I dabbled my fingers in enough of them to tame my hubris a bit and learn that various fields have specific needs that end up represented in their processes (and this includes gamedev as well). Highly recommended before commenting any further.

adev_ 4 days ago | parent | prev [-]

> I don't know what industry you work in, who the regulatory body that certifies your code is, or what their procedures are, [..], I pray I never have to interact with your code.

You illustrate perfectly the attitude problem of the average "gamedev" here.

You do not know shit about the realities and the development practice of an entire domain (here the safety critical domain).

But still you brag confidently about how 'My dev practices are better' and affirm without any shame that everybody else in this field that disagree is an idiot.

Just to let you know: In the safety critical field, the responsibility of the final certification is on the integrator.
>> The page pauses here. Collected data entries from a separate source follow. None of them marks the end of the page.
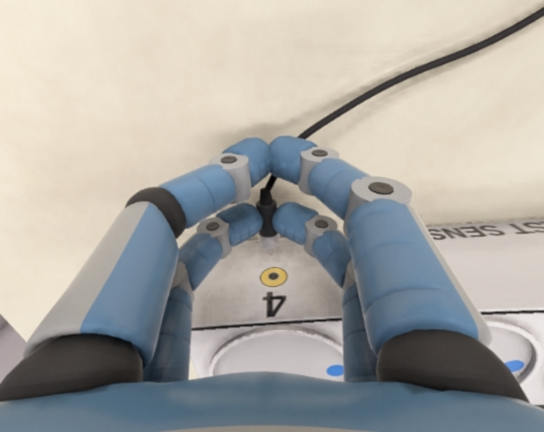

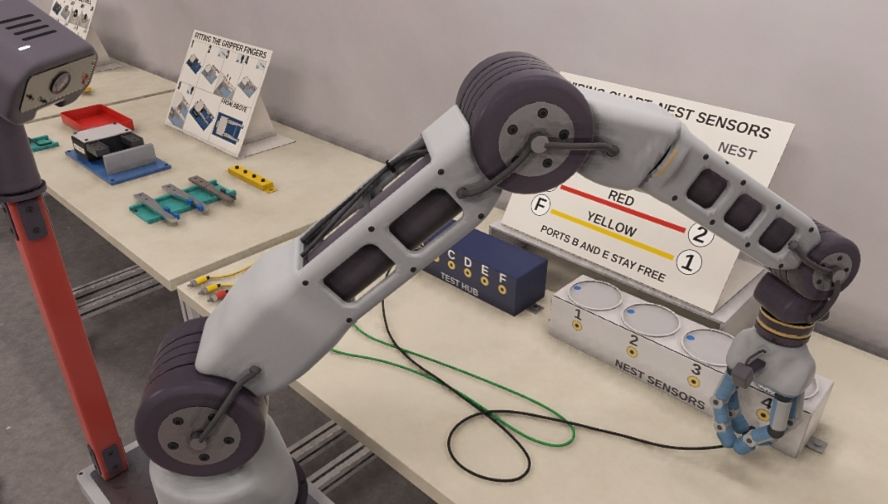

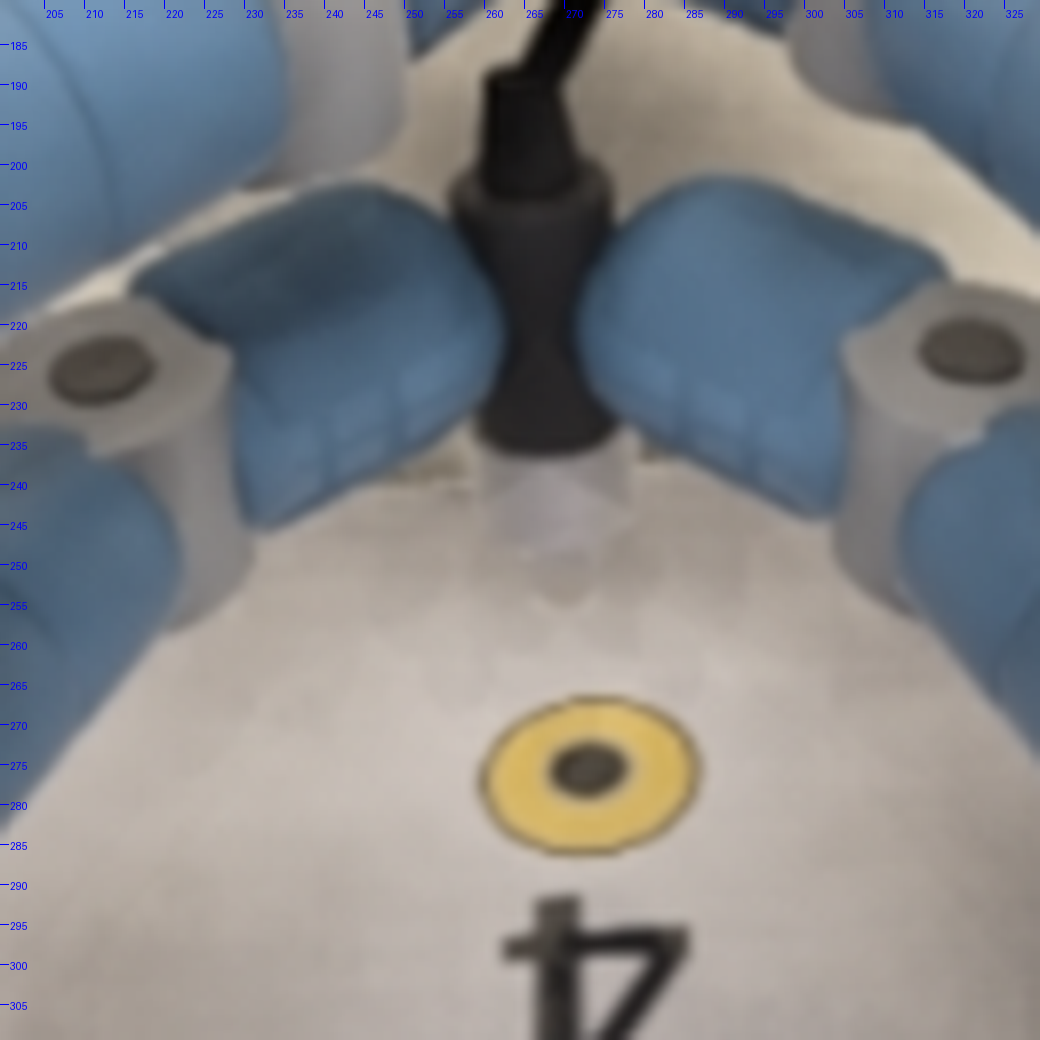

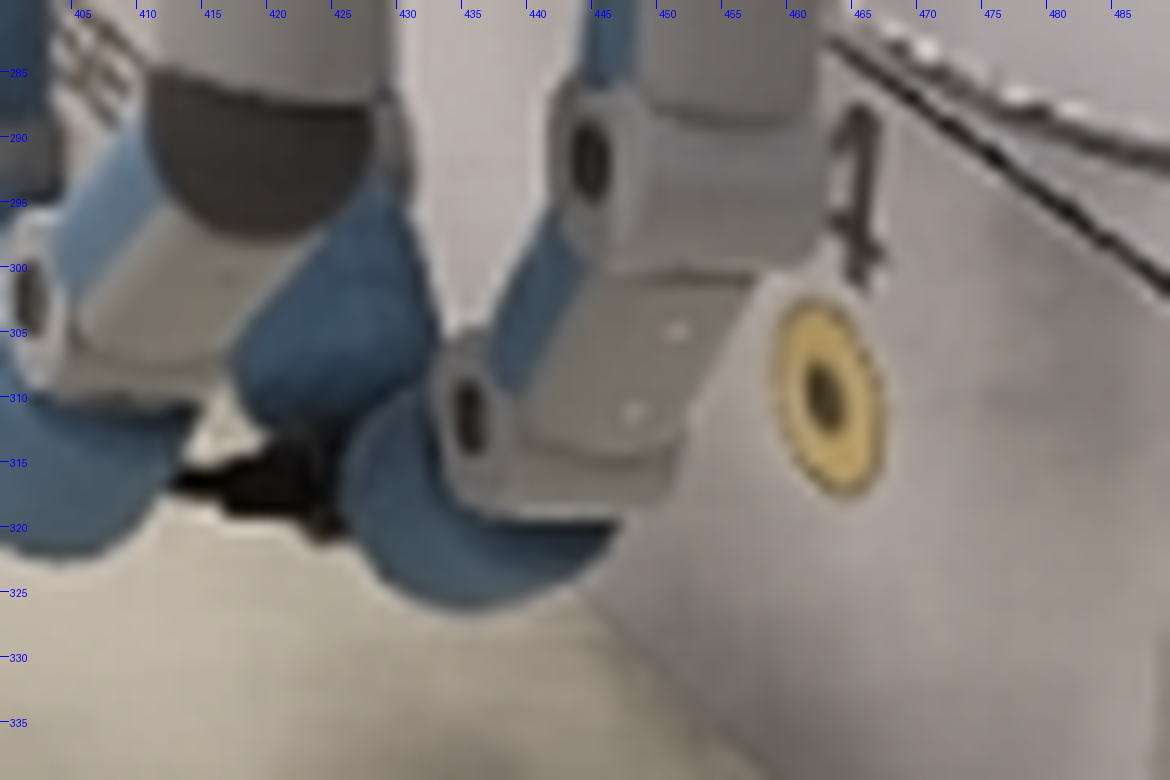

That is why we do not want intermediate dependency to randomly vendor and bundle crap we do not have control of.

Additionally, it is often that the entire dependency tree (including proprietary third party components like AUTOSAR) are shipped as source available and compiled / assemblied from sources during the integration.

Thats why the usage of package manager like Yocto (or equivalent) is widespread in the domain: It allows to precisely track and version what is used an how for analysis and traceability back to the requirements.

Additionally again, when the usage of binary dependencies is the only solution available (like for Neutrino QNX and its associated compilers). Any serious certification organism (like the TUV) will mandate to have the exact checksum of each certified binary that you use in your application and a process to track them back to the certification document.

This is not something you do by dumping random fu**ng blob in a git repository like you are proposing. You generally do that, again, by using a proper set of processes and generally a package manager like Yocto or similar.

Finally, your comment on "v1.3.1 of libfoo" is completely moronic. You seem to have no idea of the consequence of duplicated symbols in multiples static libraries with vendored dependencies you do not control nor the consequences it can have on functional safety.